Worth noting: Chronic stress is now recognized as a contributing factor in the majority of primary care visits. The body is not malfunctioning when it sends these signals, it is communicating. The question is whether we are willing to listen.

The Intellectual Arena — Mind

The intellectual arena, the domain of lifelong learning, curiosity, and mental growth is the one most people assume is well-tended simply because they are busy. But being busy is not the same as being stimulated. Consumption is not the same as growth.

We live in an era of extraordinary change. What we know today will, in many fields, be substantially revised or obsolete within two to four years. But this can also be understood as an ongoing invitation to remain curious, to keep learning, to refuse the comfort of assuming that what we already know is sufficient.

The people who will thrive in the years ahead are not necessarily the ones who know the most right now. They are the ones who have cultivated the capacity to learn, who approach new information with openness rather than defensiveness, and who find intellectual challenge energizing rather than threatening.

Restoring the Balance

Balance across the four arenas does not require perfection. It requires honest awareness of where you have been neglecting yourself, and the willingness to give that neglected part of you some genuine attention.

Begin with the arena that feels most depleted. Not the one that feels most urgent, or the one that others tell you to prioritize, the one that you know, in the quietest part of yourself, has been waiting the longest.

From there, a few questions are worth sitting with:

Are my dreams being lived, not someday, but now? Am I caring for my body with the same attention I would give to someone I love? Am I allowing myself to feel what I actually feel, without numbing or judging my own emotional experience? Am I growing intellectually, reading, learning, exposing myself to ideas that challenge and expand how I think?

You deserve more than survival. You deserve a life that is actively, deliberately yours, built around who you actually are, not just around what is expected of you.

“There is enough time for me to be me.” Say it. Mean it. Then begin building the life that proves it.

A Simple Balance Check

Rate yourself honestly from 1 to 10 in each arena, not how you think you should score, but where you genuinely are today:

Soul: Am I doing work that means something to me? Do I have a sense of purpose and passion in my daily life?

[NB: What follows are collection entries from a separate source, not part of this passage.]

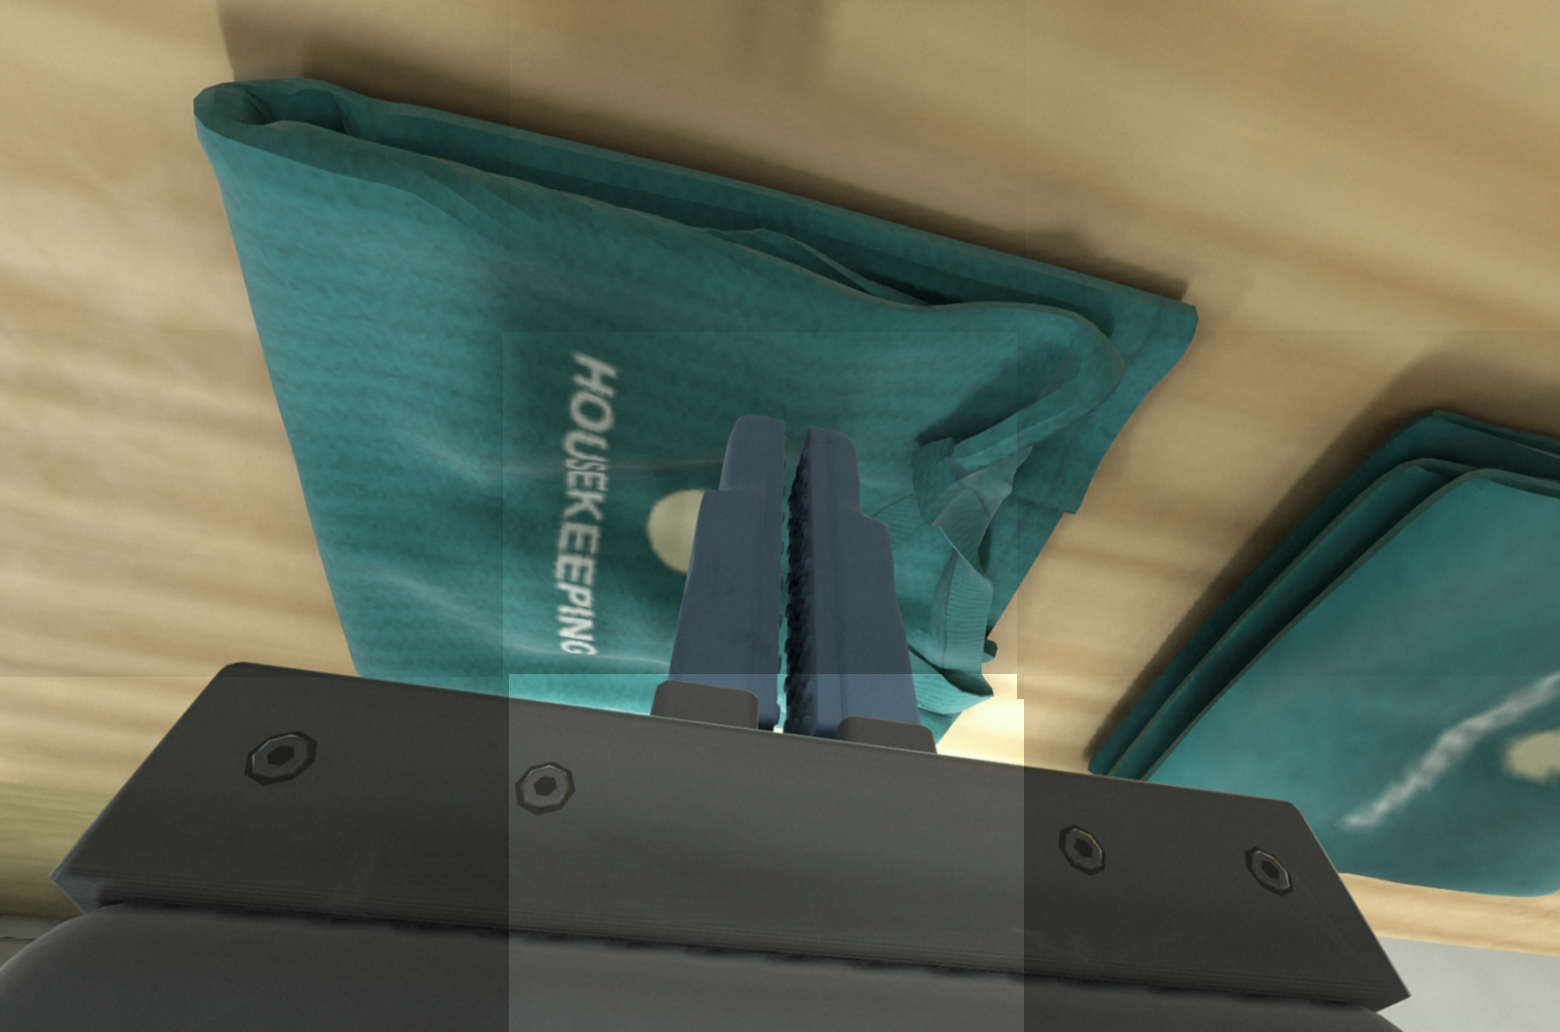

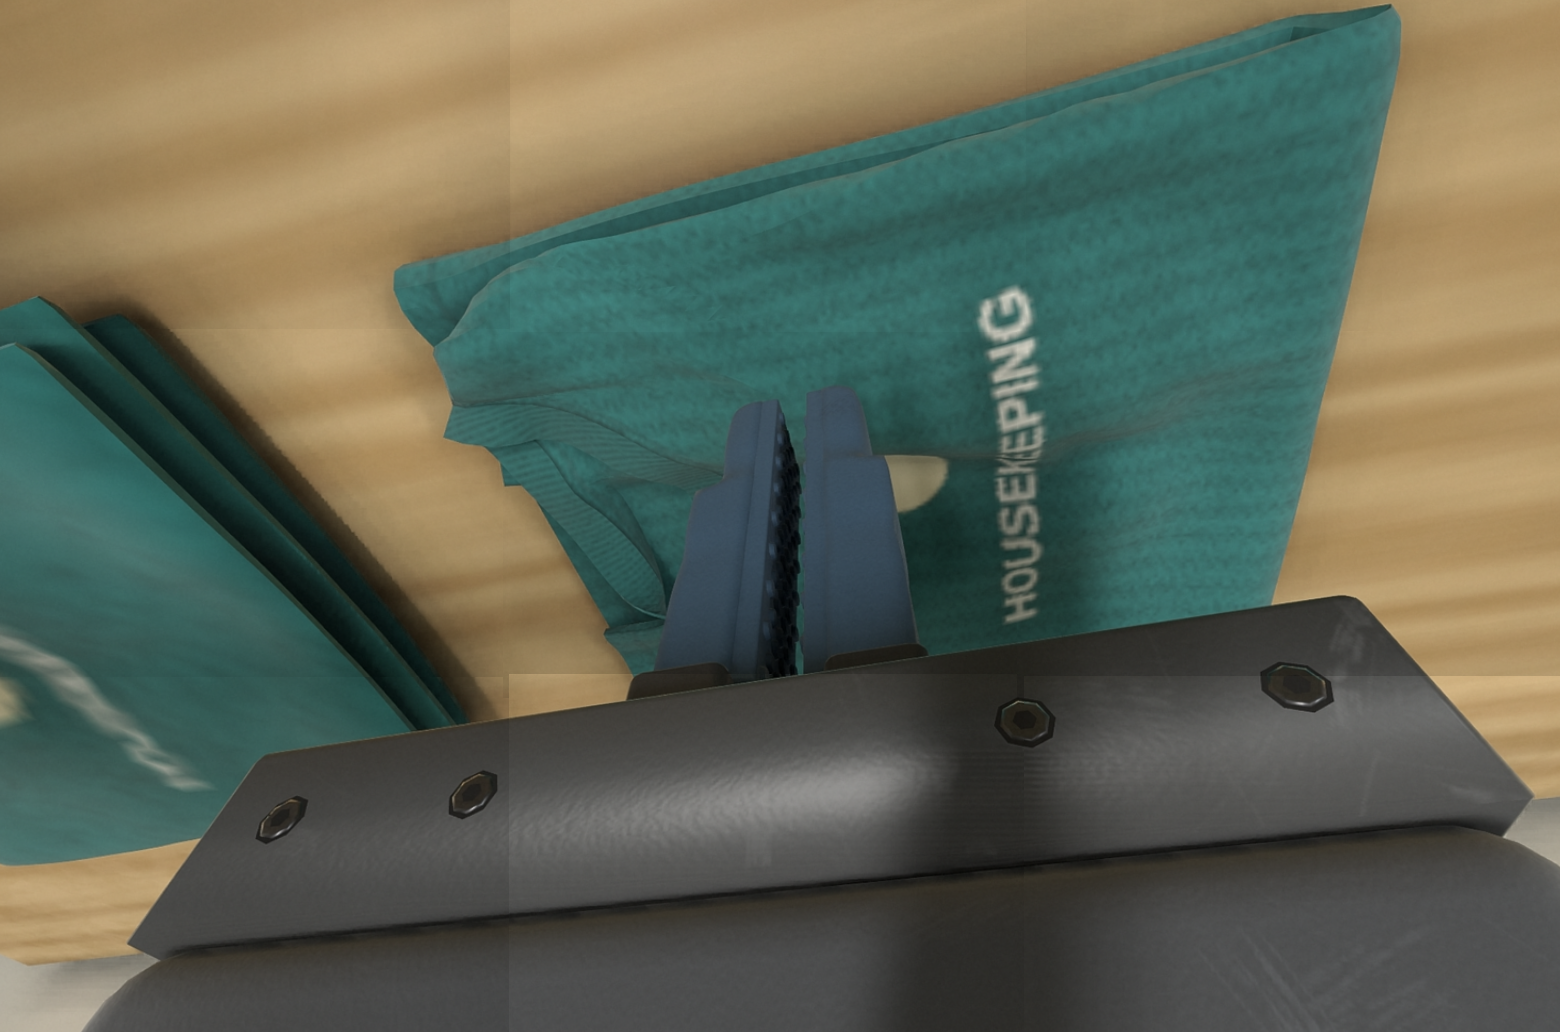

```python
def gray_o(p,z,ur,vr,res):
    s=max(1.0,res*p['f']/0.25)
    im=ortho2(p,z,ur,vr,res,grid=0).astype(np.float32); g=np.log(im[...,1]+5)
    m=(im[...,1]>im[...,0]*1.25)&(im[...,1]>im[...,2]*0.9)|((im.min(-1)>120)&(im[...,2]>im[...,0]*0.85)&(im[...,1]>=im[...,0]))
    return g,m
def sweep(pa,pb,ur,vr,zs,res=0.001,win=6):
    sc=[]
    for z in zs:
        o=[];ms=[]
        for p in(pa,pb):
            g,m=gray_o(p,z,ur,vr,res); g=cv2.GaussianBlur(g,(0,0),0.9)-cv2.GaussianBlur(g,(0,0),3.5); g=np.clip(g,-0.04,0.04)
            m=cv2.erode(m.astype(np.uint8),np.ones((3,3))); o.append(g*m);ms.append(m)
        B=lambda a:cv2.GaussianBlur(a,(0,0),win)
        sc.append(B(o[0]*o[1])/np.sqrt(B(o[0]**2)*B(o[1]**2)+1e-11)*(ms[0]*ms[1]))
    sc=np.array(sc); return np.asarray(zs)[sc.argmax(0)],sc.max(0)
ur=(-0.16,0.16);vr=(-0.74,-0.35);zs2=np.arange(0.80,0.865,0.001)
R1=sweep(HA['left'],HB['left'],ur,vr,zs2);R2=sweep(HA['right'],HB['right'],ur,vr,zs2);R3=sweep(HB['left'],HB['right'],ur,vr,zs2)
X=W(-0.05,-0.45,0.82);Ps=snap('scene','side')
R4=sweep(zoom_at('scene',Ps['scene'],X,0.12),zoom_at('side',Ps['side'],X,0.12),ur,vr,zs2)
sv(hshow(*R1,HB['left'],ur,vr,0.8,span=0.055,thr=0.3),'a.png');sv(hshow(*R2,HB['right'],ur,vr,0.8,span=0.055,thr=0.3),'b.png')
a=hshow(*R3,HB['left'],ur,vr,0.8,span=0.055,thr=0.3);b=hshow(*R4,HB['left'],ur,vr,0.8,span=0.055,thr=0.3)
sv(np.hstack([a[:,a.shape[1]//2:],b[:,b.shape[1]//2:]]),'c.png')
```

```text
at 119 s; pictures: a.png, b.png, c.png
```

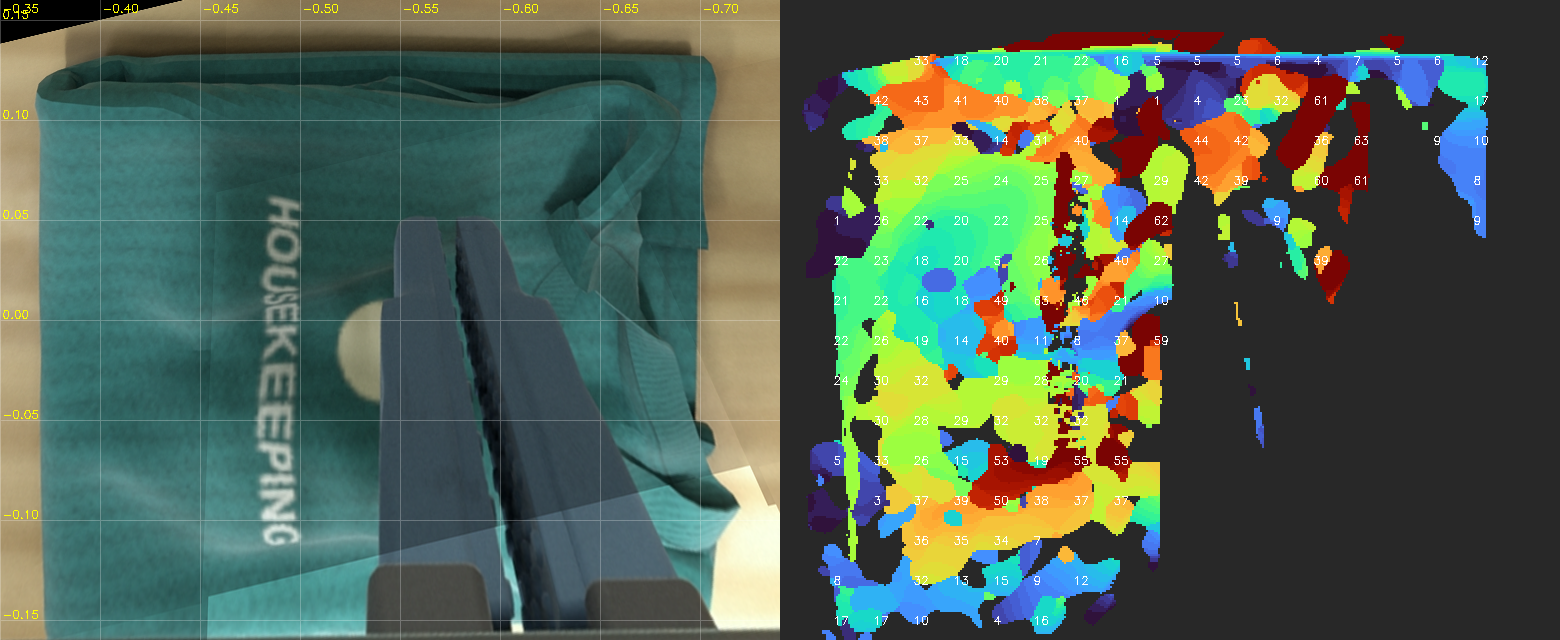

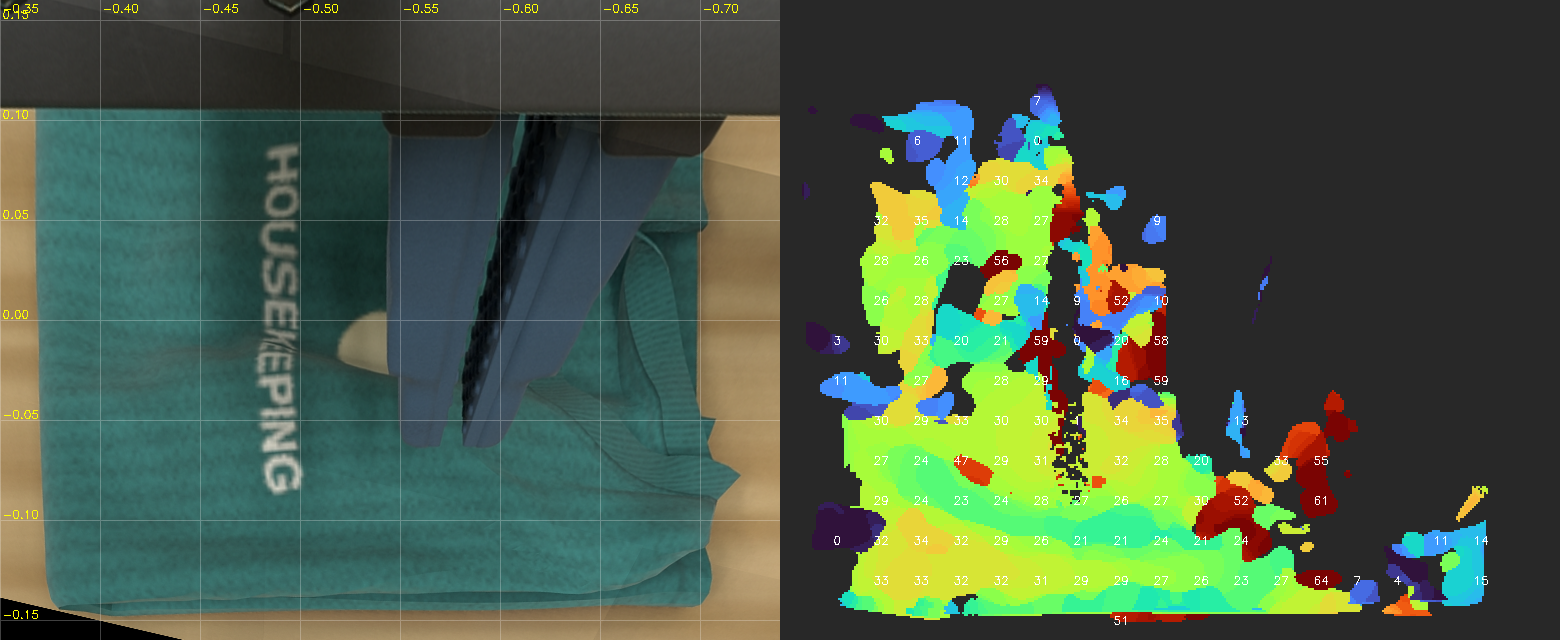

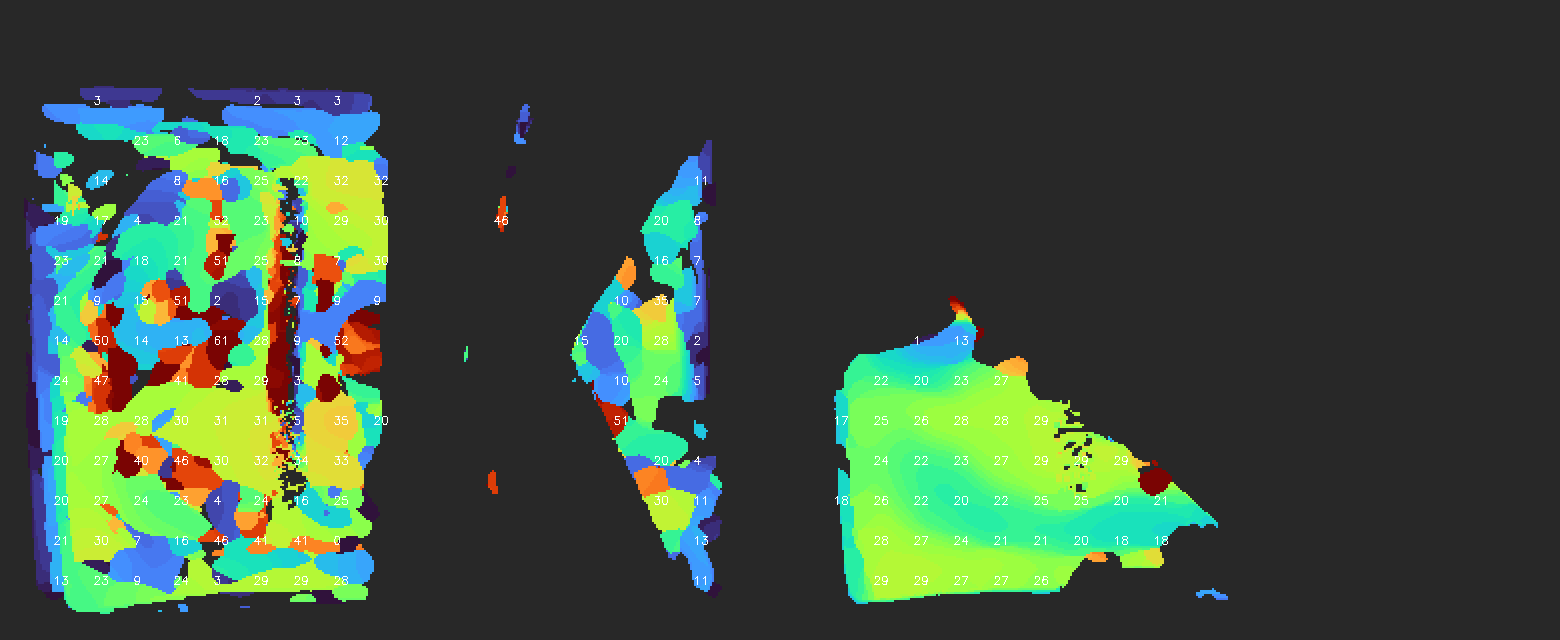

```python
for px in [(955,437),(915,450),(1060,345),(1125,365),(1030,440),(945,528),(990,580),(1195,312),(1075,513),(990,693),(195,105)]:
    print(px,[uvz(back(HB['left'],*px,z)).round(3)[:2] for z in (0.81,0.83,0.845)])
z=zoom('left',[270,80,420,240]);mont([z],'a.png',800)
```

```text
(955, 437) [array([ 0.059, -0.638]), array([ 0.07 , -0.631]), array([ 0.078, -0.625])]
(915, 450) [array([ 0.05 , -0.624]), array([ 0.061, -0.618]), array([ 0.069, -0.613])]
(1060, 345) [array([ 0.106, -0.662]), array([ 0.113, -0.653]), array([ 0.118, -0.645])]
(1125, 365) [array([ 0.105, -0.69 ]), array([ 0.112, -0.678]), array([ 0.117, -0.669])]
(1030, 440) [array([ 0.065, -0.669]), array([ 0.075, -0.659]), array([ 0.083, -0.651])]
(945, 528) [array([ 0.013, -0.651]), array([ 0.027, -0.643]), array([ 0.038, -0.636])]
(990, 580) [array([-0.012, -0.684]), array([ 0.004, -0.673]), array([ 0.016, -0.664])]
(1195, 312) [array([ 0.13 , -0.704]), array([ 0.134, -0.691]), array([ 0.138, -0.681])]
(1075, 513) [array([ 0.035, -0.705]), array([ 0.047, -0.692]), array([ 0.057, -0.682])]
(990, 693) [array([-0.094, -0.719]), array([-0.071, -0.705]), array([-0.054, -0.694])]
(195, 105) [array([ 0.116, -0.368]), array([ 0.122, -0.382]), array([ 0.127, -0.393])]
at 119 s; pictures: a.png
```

Heart: Am I in genuine, nourishing relationships? Do I allow myself to feel, and do I manage my emotions with skill and compassion?

Body: Am I sleeping, moving, and eating in ways that support my energy and long-term health?

Mind: Am I continuing to learn and grow? Am I being challenged intellectually in ways that feel alive rather than merely stressful?

Wherever your lowest score sits, that is your starting point. Not a judgment. An invitation.